Introduction
Thank you very much, Chairman Gonso.
This afternoon, I have the great pleasure of making an announcement that once again confirms Indiana University’s status as one of the leading public research universities in the United States. The figures I share this afternoon are a powerful measure of how Indiana University contributes mightily to a prosperous and innovative Indiana. They also advance major priorities of IU’s Bicentennial Strategic Plan.
External funding for research and other activities
I am delighted to report, then, that in Fiscal Year 2019, IU researchers received a record $680.2 million in external funding for research and other activities. This is the highest total of external grant funding obtained by any research university in the state during the last fiscal year and the highest annual total in IU history.
The previous funding record of $614.1 million was set in Fiscal Year 2016.
This year's figure is more than 12 percent higher than the total received in Fiscal Year 2018, which was itself a near-record—and it represents an increase of nearly 45 percent since 2009.
The $680.2 million includes a record $378.1 million in federal grants and contracts, $53.6 million in awards from the National Science Foundation, and nearly $68 million in sponsored funding from industry.
It includes a total of $208.3 million in non-governmental grants, which is also an IU record.
IU received a record $234.9 million in funding from the National Institutes of Health, the major federal government source of support for health sciences research in the United States.
Much of this record funding is for medical research at the IU School of Medicine in Indianapolis, although there are also important research initiatives under way at IU's eight regional medical education and research centers around the state.
The university's largest single grant from the NIH, a grant of $44.7 million, is supporting an IU-led, five-year national study of early-onset Alzheimer’s disease.
In Fiscal Year 2019, the School of Medicine brought in a total of nearly $434 million in research funding from all sources, up from $355.1 million in the previous Fiscal Year.
More than 2,800 proposals submitted by IU faculty researchers were successfully funded during Fiscal Year, 2019. This number is only slightly below the previous record, set last year.
This is a truly extraordinary accomplishment, one that underscores Indiana University’s standing as the state's research powerhouse. It reflects the excellence and importance of IU faculty research in a funding environment that continues to grow increasingly more competitive. It also is testament to the thousands of IU faculty, staff and students who form the teams that develop the university’s high-quality research proposals and whose ideas and work are being favorably judged by their peers around the nation and world at a time when only the most promising research proposals are securing support. The outstanding research being conducted by IU faculty, staff, and students expands knowledge, drives innovation, creates new industries and jobs, leads to new treatments and cures for illness and disease, spurs economic growth, and supports a high standard of living.

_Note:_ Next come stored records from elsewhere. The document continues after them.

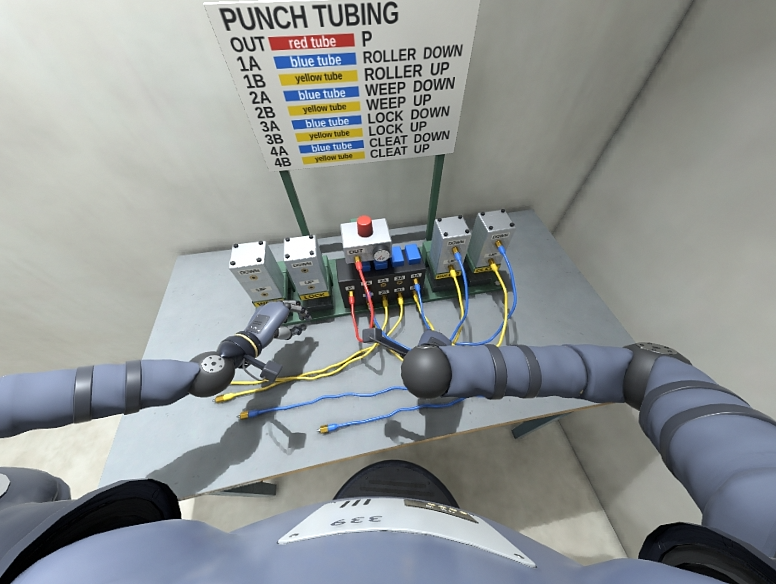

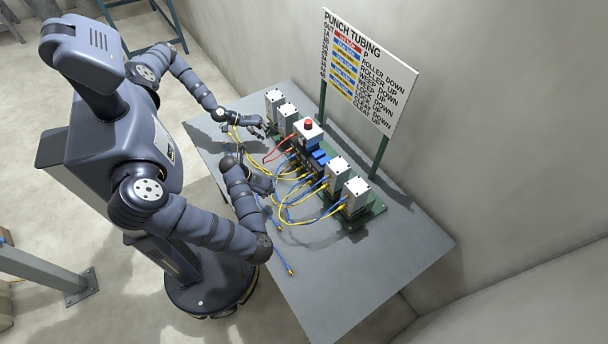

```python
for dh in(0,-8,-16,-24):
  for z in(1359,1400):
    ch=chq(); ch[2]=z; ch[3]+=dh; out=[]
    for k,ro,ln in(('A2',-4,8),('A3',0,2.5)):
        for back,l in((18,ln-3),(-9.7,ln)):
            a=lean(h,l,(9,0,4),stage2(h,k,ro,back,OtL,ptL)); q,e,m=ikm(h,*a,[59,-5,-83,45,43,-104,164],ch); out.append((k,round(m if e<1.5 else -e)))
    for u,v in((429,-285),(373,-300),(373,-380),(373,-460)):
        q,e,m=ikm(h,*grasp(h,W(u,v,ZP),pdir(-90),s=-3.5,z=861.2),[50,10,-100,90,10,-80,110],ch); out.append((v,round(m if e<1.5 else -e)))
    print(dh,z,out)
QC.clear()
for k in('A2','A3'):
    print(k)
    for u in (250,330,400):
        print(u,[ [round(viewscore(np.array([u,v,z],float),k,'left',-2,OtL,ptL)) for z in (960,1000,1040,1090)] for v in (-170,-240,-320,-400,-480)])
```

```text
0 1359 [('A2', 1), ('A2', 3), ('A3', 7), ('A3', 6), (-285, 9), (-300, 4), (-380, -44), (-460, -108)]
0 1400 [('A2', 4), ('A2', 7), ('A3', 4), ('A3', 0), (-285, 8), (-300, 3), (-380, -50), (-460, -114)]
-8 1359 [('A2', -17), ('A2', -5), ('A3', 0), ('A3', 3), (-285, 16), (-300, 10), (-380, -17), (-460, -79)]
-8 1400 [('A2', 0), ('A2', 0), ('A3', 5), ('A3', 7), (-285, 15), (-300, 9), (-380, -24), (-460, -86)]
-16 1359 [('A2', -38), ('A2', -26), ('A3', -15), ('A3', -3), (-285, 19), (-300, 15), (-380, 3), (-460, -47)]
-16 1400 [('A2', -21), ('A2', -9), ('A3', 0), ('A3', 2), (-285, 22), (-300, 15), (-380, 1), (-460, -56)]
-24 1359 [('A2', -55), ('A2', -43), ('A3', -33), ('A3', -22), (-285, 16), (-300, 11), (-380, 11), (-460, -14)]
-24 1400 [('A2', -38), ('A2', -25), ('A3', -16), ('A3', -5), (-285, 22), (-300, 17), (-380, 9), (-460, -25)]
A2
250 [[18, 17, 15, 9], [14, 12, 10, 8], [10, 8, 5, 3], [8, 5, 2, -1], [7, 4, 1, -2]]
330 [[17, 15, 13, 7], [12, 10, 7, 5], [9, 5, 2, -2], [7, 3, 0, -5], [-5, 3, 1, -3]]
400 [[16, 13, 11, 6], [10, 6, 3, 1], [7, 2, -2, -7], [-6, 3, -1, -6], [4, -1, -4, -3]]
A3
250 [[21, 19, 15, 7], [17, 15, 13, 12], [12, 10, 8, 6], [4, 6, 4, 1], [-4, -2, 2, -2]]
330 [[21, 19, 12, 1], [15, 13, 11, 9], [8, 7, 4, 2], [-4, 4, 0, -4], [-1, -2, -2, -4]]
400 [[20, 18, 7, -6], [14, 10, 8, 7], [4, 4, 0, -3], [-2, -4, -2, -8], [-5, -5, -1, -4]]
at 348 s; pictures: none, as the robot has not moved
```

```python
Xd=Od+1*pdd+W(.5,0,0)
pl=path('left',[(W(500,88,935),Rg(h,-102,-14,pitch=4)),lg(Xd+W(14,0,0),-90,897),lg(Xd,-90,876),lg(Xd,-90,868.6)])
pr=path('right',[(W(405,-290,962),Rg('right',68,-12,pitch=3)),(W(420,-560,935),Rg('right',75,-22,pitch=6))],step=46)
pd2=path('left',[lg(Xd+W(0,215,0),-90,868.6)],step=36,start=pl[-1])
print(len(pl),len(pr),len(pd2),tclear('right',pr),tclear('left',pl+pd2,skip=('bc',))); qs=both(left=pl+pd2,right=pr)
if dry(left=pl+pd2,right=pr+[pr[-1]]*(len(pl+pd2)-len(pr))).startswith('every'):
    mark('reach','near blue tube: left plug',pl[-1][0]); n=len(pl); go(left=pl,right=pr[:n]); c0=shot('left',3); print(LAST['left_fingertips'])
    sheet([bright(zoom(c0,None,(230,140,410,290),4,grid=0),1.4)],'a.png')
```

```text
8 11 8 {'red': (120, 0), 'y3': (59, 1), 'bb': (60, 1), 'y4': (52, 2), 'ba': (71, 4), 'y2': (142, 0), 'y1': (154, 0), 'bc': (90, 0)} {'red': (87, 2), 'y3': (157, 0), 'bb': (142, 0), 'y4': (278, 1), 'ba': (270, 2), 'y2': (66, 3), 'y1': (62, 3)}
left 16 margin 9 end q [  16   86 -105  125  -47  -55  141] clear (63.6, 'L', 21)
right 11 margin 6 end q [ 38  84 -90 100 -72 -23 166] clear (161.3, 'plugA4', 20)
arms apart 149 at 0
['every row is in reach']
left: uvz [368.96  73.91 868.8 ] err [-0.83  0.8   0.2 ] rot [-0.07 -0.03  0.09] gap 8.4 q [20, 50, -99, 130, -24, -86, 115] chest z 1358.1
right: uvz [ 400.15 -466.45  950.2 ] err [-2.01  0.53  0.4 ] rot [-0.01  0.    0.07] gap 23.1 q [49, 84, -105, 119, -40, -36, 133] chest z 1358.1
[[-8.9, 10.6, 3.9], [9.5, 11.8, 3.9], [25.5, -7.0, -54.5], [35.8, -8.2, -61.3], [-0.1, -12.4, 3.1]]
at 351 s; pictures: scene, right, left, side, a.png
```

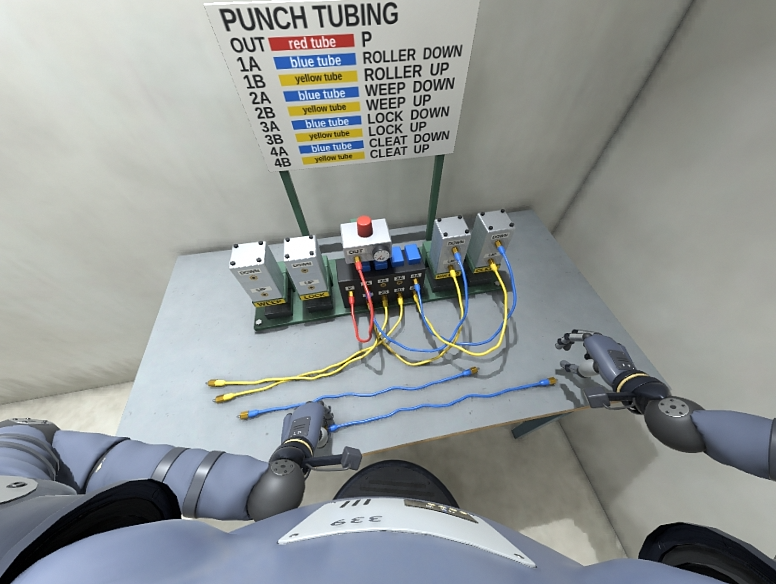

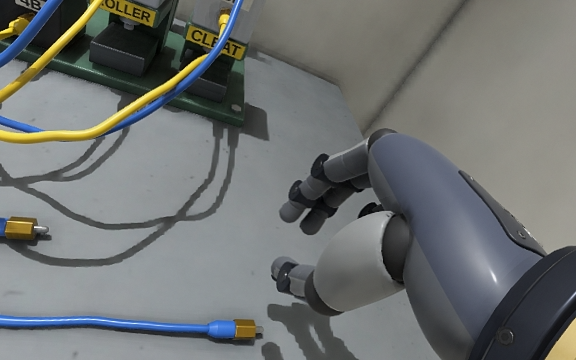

This record success is also a result of the investments Indiana University has made over the last decade in new and renovated facilities, in programs and services that benefit our faculty and students, and, of course, in recruiting excellent new faculty.
Conclusion
I want to commend all those who helped make this record achievement in sponsored awards possible—including our outstanding research faculty, the research administration staff, and the many students—at both the graduate and undergraduate levels—who are engaged in research on IU's campuses.
And, of course, I want to thank you, the trustees, for your support of Indiana University's research initiatives and, more generally, for your continued and ongoing efforts to guard and care for the welfare of our institution.
As we prepare for Indiana University’s third century of service, our mission must be—as it has always been—to confirm our traditions of excellence in our fundamental missions of education, research, and service, and by so doing, ensure that Indiana University will be a leader among the great universities of the 21st century.
And now, I am pleased to invite Distinguished Professor Fred Cate, Indiana University’s vice president for research, and Steve Martin, associate vice president for research administration, to share more details on this new record.